Sum of two natural numbers is 8 and the difference of their reciprocal is $\dfrac{2}{15}.$ Find the numbers.

Let the first number be x

Since, the sum of two numbers is 8, so other number is 8 - x.

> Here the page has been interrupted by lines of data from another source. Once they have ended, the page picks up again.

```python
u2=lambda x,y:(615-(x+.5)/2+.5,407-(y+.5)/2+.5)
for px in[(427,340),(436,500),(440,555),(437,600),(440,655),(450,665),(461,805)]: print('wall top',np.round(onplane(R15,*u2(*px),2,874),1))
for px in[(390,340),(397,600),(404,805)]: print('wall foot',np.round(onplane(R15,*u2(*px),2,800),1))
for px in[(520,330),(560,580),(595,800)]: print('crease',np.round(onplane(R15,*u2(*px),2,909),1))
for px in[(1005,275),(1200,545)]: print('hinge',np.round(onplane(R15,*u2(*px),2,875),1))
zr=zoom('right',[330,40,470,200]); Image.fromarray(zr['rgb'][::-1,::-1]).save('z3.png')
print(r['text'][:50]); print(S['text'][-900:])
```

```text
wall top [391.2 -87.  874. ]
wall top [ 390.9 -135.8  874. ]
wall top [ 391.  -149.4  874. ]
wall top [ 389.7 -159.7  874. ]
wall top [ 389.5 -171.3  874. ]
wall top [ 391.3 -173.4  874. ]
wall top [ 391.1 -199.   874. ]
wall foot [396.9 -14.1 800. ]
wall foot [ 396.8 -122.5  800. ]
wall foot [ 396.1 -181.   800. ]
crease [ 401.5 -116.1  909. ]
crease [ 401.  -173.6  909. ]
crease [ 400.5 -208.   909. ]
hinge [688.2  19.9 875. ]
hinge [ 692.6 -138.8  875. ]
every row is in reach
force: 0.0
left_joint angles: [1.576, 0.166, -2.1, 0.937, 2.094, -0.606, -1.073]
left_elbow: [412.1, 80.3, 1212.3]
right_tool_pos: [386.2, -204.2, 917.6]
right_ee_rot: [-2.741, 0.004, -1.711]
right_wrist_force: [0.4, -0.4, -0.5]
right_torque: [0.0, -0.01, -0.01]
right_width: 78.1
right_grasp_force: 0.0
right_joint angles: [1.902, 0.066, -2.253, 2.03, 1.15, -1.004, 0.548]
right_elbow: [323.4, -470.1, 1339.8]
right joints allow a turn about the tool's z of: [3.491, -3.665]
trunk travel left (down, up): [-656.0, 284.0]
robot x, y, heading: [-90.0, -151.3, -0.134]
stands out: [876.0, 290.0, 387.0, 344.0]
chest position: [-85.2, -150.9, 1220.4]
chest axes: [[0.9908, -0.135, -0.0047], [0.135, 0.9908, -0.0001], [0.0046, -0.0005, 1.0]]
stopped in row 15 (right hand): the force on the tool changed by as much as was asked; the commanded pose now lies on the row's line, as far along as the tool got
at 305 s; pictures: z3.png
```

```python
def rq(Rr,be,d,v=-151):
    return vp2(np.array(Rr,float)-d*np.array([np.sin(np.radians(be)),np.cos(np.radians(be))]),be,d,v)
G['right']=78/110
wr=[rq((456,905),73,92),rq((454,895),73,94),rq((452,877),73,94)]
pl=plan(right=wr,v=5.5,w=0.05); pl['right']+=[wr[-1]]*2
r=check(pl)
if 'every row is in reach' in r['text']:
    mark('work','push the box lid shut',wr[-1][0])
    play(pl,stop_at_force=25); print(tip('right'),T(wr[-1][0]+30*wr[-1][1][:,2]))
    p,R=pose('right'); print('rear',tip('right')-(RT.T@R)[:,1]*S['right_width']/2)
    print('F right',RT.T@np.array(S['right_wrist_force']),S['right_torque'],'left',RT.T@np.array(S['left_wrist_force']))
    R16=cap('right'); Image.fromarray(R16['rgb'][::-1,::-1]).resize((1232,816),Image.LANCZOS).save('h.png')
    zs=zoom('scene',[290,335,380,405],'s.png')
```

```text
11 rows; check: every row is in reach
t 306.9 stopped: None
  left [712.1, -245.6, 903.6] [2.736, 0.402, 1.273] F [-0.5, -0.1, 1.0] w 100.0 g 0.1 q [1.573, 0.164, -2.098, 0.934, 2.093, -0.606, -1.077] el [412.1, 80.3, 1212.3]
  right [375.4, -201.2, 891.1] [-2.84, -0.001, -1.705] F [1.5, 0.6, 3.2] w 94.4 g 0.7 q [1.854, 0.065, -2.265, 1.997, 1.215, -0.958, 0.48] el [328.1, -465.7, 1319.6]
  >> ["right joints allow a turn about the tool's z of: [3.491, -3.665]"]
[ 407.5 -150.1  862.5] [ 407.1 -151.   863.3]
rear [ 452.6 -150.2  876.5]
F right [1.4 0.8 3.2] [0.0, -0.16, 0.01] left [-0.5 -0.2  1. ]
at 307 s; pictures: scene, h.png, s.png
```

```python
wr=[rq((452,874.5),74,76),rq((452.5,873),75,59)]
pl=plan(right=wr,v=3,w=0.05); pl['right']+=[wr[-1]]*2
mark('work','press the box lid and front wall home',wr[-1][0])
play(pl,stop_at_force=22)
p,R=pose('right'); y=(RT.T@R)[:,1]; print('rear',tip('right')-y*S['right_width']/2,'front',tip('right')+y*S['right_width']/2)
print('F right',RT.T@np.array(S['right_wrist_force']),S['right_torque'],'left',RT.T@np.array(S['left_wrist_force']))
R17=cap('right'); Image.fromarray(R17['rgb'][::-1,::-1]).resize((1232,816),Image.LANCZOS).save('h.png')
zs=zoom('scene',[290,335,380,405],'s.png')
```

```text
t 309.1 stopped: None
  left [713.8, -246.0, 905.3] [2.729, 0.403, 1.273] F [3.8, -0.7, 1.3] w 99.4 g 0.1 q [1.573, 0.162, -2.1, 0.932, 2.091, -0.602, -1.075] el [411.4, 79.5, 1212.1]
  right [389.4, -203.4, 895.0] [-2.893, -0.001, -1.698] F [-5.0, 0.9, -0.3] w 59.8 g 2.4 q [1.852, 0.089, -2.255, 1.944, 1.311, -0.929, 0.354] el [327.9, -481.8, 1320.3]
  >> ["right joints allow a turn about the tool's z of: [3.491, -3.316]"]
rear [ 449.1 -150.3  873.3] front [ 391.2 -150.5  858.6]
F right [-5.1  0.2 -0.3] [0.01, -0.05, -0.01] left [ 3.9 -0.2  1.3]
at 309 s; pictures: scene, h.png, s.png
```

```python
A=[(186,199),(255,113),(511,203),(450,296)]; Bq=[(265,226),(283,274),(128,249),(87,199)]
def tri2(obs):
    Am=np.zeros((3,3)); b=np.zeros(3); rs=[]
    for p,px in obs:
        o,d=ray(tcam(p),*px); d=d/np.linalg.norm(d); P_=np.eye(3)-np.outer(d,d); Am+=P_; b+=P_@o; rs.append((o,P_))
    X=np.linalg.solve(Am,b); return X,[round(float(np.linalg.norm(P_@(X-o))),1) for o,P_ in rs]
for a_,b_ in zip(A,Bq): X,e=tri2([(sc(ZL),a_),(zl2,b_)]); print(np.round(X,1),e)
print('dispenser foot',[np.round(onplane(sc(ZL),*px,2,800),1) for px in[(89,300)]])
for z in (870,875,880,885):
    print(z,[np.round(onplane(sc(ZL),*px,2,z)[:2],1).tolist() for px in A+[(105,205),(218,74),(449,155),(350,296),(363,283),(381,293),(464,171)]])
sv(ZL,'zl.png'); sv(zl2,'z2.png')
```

Given, the difference of reciprocal of numbers = $\dfrac{2}{15}$

$\Rightarrow \dfrac{1}{x} - \dfrac{1}{8 - x} = \dfrac{2}{15} \\[0.5em] \Rightarrow \dfrac{8 - x - x}{x(8 - x)} = \dfrac{2}{15} \text{ (On taking L.C.M.) } \\[0.5em] \Rightarrow 15(8 - 2x) = 2x(8 - x) \text{ (On cross multiplication ) } \\[0.5em] \Rightarrow 120 - 30x = 16x - 2x^2 \\[0.5em] \Rightarrow 120 - 30x - 16x + 2x^2 = 0 \\[0.5em] \Rightarrow 2x^2 - 46x + 120 = 0 \\[0.5em] \Rightarrow 2(x^2 - 23x + 60) = 0 \\[0.5em] \Rightarrow x^2 - 20x - 3x + 60 = 0 \\[0.5em] \Rightarrow x(x - 20) - 3(x - 20) = 0 \\[0.5em] \Rightarrow (x - 3)(x - 20) = 0 \text{ (Factorising left side) } \\[0.5em] \Rightarrow x - 3 = 0 \text{ (or) } x - 20 = 0 \text{ (Zero-product rule) } \\[0.5em] \Rightarrow x = 3 \text{ or } x = 20.$

If x = 20 , 8 - x = -12 , Since both are natural numbers hence x ≠ 20.

∴ x = 3 , 8 - x = 5

Hence, the required natural numbers are 3 , 5.